Re: “Renewable energy no quick fix for pipelines,” column, July 8.

While I appreciate Gwyn Morgan’s response to my commentary calling for more balance in discussing energy issues, his response does not address my concerns that he omits key facts and is prone to exaggeration.

I criticized him for blaming rising gas prices on taxes, when the fact is that taxes account for less than 10 per cent of the increase, with the remaining 90 per cent-plus accounted for by the oil industry. His response fails even to acknowledge his error.

I criticized him for failing to mention three major new oil pipeline projects totalling 1.7 million barrels per day of new capacity and consequently missing the fact that we are planning to build more pipeline space than we need and there are alternatives to Trans Mountain that do not put B.C.’s coast at risk. He provides no explanation as to why he did not mention these pipelines in his original articles.

He acknowledges the existence of these options in his response, but dismisses them because they do not reach world-priced markets at tidewater. But the fact is that industry has already invested billions in these Enbridge and TransCanada projects because they are viable and connect to world prices at the U.S. Gulf Coast (which is at tidewater).

Other proposed Enbridge pipeline expansions, meanwhile, can use Alberta oil to displace imports into Canada, which would help to reduce our dependence on the U.S. market with no risk to B.C.’s coast. We can debate the merit of these options, but leaving them out of the discussion makes no sense.

While I agree with Morgan that we need some additional pipeline space to get world prices for our oil, I criticized his assertion that we are losing $40 million “each day” by selling oil to the U.S. at below market prices by pointing out that this estimate is based on a short-term market aberration that is not representative of the market over the past several years.

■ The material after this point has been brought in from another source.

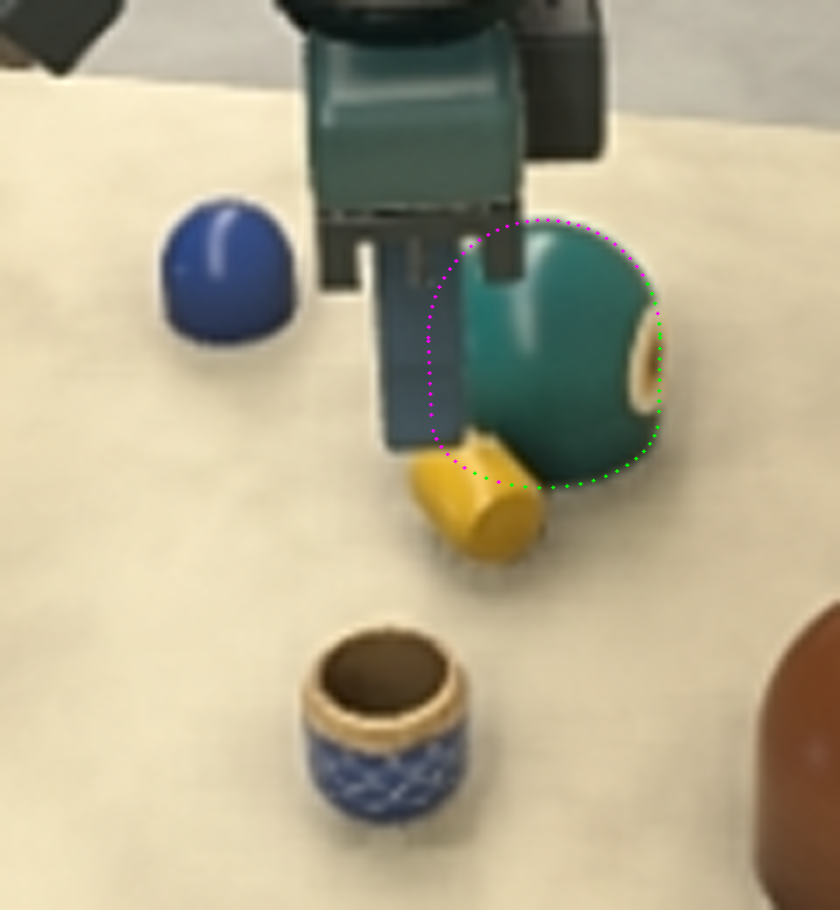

To his credit, his response replaces his original exaggerated claim with the somewhat less exaggerated claim that our losses could be “as high as $40 million.”

He dismisses renewable energy because it is “intermittent.” But while he’s eager to include the cost of intermittent fluctuations in wind and sun, he inexplicably leaves out the offsetting environmental benefits of renewables and emerging energy-storage technologies that help address this constraint and makes no reference to the merits of energy conservation.

He also fails to reference the International Energy Association forecasts that show that renewables will meet 40 per cent of our increased energy demand and recent U.S. Energy Information data showing that renewables are indeed competitive with fossil fuels, especially when the environmental benefits are included.

On a minor point, Morgan mistakenly asserts that renewable energy is incapable of “fuelling” automobiles and green energy has increased Ontario’s electricity costs to “the highest in North America.” He has apparently forgotten about the emergence of electric vehicles that can be “fuelled” by renewable electricity, and his claim that Ontario’s rates are the highest in North America is factually incorrect.

But my most serious criticism is his failure to even mention climate change in his original articles. I pointed him to the recent IEA forecast that showed that oil consumption must decline if we are going to meet our Paris emission targets.

To his credit, Morgan now acknowledges this IEA forecast (while inexplicably criticizing me for referencing it), but then dismisses it by concluding that meeting our climate-change targets is impossible. In Morgan’s world of expanding fossil-fuel consumption and massive new pipeline construction, this might be true. But the scientific consensus is that we have to do everything we can to reduce our reliance on fossil fuels to mitigate the potentially catastrophic impacts of climate change.

It is clear that solving our energy and environmental challenges requires balance, compromise and creativity. Knowledgeable industry representatives such as Morgan have an important role to play in this collaborative dialogue.

However, we have to consider carefully all the evidence and listen with an open mind to other points of view if we are going to develop solutions that meet both our environmental and economic objectives.

Thomas Gunton is director of the Resource and Environmental Planning Program at Simon Fraser University.